02 April 2010

Baby Blogger

I consider myself a sort of baby blogger - I just called myself that today to a friend. I'm learning the ropes, learning my own voice and how all the bells and whistles work. I think I've stopped fiddling with the layout here, although the limitations do bug me quite a bit from a designer point of view, and I'll likely need to pay attention to that part later. Right now, I'm focused mostly on how the flow will go. I'm doing this in the same way I manage my life - experimentally. I'm jumping in and working out the kinks. That seems like such an ineffective way to learn, but my years of unschooling with my children have taught me that this is precisely how we learn and any other method proposed serves mostly to give the illusion of order to a necessarily messy process.

Babies learn like crazy - their desires are so far out of reach of their skills that they must. And they're such sloppy learners too. They try to stand and fall over, try again, fall again, until one day, they stand with a big toothless grin on their slobbery little faces. That's learning without the sanitizing of school systems. It makes some people very uncomfortable, and although I understand that, I've decided that I don't really care.

I watched my son teach himself a skill he had avoided for years - cursive writing. Because we unschool, I don't force my children to learn anything. We discuss why people learn certain things, why the school system requires them, and what real value these skills may have in their lives. My opinion on cursive writing is that it was going to be a lost skill set now that we all are so hooked into our machines. But I told him that for at least another generation, I foresaw people my age judging him (and me) because of his not having mastered this skill and that it would likely interrupt some aspect of his business life. This year he listened to that and saw that it was likely true.

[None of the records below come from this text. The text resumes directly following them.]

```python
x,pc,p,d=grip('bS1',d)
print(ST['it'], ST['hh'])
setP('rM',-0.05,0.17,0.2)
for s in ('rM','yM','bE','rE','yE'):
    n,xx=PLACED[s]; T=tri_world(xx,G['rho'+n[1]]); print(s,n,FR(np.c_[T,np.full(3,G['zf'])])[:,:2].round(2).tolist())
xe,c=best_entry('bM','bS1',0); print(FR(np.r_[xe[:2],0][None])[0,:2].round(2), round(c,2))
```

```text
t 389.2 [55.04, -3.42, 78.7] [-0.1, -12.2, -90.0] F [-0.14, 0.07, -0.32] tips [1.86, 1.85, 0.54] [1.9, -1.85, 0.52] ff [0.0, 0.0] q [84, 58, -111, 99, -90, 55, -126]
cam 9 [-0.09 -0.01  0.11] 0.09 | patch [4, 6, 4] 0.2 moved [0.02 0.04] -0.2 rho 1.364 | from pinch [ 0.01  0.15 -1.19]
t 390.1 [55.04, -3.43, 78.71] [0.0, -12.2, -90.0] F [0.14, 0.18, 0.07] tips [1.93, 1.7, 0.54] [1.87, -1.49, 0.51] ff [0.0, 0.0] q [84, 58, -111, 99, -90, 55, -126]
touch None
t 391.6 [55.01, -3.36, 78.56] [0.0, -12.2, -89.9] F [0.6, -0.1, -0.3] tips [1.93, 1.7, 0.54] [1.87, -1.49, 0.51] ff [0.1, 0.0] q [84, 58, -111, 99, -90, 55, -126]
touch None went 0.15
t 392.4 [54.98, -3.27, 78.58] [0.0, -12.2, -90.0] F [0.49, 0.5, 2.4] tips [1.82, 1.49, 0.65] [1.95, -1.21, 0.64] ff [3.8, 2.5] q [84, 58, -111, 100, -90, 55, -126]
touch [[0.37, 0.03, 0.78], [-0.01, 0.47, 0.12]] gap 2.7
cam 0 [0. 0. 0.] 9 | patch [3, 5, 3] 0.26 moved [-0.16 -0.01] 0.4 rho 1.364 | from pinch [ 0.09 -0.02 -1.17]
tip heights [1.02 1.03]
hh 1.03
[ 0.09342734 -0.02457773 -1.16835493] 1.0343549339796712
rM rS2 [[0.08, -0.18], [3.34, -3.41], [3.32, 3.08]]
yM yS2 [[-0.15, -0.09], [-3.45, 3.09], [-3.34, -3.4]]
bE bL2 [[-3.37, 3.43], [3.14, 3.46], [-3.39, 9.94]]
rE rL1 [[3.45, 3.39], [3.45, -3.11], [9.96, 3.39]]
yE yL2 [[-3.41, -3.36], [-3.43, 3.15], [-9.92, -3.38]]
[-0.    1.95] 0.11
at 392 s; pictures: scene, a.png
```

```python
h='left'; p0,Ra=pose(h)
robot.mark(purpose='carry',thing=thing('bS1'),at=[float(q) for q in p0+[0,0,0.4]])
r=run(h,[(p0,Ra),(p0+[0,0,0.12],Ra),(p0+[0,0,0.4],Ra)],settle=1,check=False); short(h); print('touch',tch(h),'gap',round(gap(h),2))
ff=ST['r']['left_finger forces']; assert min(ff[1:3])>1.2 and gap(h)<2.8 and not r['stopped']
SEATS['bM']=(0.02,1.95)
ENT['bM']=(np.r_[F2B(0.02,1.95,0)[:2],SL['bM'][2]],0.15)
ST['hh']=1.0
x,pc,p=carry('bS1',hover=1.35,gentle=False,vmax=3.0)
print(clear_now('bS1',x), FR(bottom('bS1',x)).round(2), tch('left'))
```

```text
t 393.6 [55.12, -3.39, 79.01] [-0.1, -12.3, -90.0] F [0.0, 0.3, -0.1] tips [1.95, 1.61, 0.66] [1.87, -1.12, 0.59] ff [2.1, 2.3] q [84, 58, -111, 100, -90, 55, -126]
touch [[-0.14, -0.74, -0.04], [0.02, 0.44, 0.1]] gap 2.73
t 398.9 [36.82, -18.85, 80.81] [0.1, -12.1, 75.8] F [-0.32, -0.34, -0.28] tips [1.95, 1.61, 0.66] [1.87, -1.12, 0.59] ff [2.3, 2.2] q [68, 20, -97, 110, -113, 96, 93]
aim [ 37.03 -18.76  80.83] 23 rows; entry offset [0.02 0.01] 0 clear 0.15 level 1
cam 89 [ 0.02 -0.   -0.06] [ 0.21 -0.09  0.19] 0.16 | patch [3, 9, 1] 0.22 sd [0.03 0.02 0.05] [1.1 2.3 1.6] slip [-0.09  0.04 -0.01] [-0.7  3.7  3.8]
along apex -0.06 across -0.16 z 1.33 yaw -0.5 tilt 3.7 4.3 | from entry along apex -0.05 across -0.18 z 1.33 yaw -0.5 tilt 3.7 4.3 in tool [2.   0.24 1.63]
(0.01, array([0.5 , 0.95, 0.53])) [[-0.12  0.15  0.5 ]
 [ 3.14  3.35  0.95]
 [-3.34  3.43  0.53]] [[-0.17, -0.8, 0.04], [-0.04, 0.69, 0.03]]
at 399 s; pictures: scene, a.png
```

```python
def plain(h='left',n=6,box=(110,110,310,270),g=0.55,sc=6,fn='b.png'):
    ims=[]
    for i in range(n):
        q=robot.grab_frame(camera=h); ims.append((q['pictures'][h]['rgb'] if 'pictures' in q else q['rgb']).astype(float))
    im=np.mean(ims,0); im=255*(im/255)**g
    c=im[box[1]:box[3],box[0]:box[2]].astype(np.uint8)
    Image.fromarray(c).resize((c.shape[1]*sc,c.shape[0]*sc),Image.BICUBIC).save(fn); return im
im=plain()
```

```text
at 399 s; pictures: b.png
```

My son is a bright boy, but probably not much more than a lot of boys in school. But because he understood why he was learning this thing, what value it could have, which we also discussed, and was old enough to value these things, he sat himself down and mastered this thing in a week. We do a review, every once in a while, to see if he is retaining his knowledge and with a few exceptions he is, but honestly, I use the skill so rarely that I, also, have forgotten things - does anyone make the upper case "Q" correctly?

So this story is about me though, and I guess my son's experience gives me hope that I, too, can overcome  obstacles quickly by jumping in at the right time and learning by experience, observation and review. I'm still so fascinated with the process of learning and all the interesting serendipity that enters a life when the mind attached to it is open to change and growth.